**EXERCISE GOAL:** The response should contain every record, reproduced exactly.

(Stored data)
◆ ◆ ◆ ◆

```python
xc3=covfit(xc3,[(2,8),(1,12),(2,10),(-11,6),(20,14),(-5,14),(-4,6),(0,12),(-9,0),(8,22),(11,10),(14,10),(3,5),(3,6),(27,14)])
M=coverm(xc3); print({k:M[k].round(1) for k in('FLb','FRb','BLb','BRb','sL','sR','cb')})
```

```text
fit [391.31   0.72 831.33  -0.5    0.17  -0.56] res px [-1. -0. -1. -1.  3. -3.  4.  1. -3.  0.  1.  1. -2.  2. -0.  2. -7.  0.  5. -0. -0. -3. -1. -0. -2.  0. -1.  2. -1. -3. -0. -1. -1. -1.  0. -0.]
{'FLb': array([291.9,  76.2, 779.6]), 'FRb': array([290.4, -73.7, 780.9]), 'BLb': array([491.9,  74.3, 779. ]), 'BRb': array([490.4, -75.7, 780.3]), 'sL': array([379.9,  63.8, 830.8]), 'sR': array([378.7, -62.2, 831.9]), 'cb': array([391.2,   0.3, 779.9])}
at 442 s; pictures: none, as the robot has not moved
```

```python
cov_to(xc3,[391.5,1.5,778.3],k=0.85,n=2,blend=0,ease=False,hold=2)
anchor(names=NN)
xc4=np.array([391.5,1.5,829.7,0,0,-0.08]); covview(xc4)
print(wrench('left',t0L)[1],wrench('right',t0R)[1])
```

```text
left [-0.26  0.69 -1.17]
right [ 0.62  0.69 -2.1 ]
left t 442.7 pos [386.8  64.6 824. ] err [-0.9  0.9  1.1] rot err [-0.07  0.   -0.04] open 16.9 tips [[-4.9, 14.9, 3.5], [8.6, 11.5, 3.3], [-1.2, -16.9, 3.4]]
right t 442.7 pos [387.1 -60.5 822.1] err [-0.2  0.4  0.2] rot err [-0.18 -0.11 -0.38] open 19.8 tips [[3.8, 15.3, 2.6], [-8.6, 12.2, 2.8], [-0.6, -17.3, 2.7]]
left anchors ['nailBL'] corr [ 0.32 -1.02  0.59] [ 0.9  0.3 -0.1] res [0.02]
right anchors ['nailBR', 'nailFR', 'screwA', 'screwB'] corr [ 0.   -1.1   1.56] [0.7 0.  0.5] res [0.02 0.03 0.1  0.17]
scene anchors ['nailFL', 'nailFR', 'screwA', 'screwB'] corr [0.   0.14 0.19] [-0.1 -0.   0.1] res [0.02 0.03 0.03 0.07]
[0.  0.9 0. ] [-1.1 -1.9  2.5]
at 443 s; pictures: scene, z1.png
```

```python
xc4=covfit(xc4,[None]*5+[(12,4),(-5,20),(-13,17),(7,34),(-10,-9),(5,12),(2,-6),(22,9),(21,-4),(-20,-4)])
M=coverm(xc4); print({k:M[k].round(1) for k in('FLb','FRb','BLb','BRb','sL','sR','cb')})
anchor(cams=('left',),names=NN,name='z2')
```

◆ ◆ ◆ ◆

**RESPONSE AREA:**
```python
xc3=covfit(xc3,[(2,8),(1,12),(2,10),(-11,6),(20,14),(-5,14),(-4,6),(0,12),(-9,0),(8,22),(11,10),(14,10),(3,5),(3,6),(27,14)])
M=coverm(xc3); print({k:M[k].round(1) for k in('FLb','FRb','BLb','BRb','sL','sR','cb')})
```

```text
fit [391.31   0.72 831.33  -0.5    0.17  -0.56] res px [-1. -0. -1. -1.  3. -3.  4.  1. -3.  0.  1.  1. -2.  2. -0.  2. -7.  0.  5. -0. -0. -3. -1. -0. -2.  0. -1.  2. -1. -3. -0. -1. -1. -1.  0. -0.]
{'FLb': array([291.9,  76.2, 779.6]), 'FRb': array([290.4, -73.7, 780.9]), 'BLb': array([491.9,  74.3, 779. ]), 'BRb': array([490.4, -75.7, 780.3]), 'sL': array([379.9,  63.8, 830.8]), 'sR': array([378.7, -62.2, 831.9]), 'cb': array([391.2,   0.3, 779.9])}
at 442 s; pictures: none, as the robot has not moved
```

```python
cov_to(xc3,[391.5,1.5,778.3],k=0.85,n=2,blend=0,ease=False,hold=2)
anchor(names=NN)
xc4=np.array([391.5,1.5,829.7,0,0,-0.08]); covview(xc4)
print(wrench('left',t0L)[1],wrench('right',t0R)[1])
```

```text
left [-0.26  0.69 -1.17]
right [ 0.62  0.69 -2.1 ]
left t 442.7 pos [386.8  64.6 824. ] err [-0.9  0.9  1.1] rot err [-0.07  0.   -0.04] open 16.9 tips [[-4.9, 14.9, 3.5], [8.6, 11.5, 3.3], [-1.2, -16.9, 3.4]]
right t 442.7 pos [387.1 -60.5 822.1] err [-0.2  0.4  0.2] rot err [-0.18 -0.11 -0.38] open 19.8 tips [[3.8, 15.3, 2.6], [-8.6, 12.2, 2.8], [-0.6, -17.3, 2.7]]
left anchors ['nailBL'] corr [ 0.32 -1.02  0.59] [ 0.9  0.3 -0.1] res [0.02]
right anchors ['nailBR', 'nailFR', 'screwA', 'screwB'] corr [ 0.   -1.1   1.56] [0.7 0.  0.5] res [0.02 0.03 0.1  0.17]
scene anchors ['nailFL', 'nailFR', 'screwA', 'screwB'] corr [0.   0.14 0.19] [-0.1 -0.   0.1] res [0.02 0.03 0.03 0.07]
[0.  0.9 0. ] [-1.1 -1.9  2.5]
at 443 s; pictures: scene, z1.png
```

```python
xc4=covfit(xc4,[None]*5+[(12,4),(-5,20),(-13,17),(7,34),(-10,-9),(5,12),(2,-6),(22,9),(21,-4),(-20,-4)])
M=coverm(xc4); print({k:M[k].round(1) for k in('FLb','FRb','BLb','BRb','sL','sR','cb')})
anchor(cams=('left',),names=NN,name='z2')
```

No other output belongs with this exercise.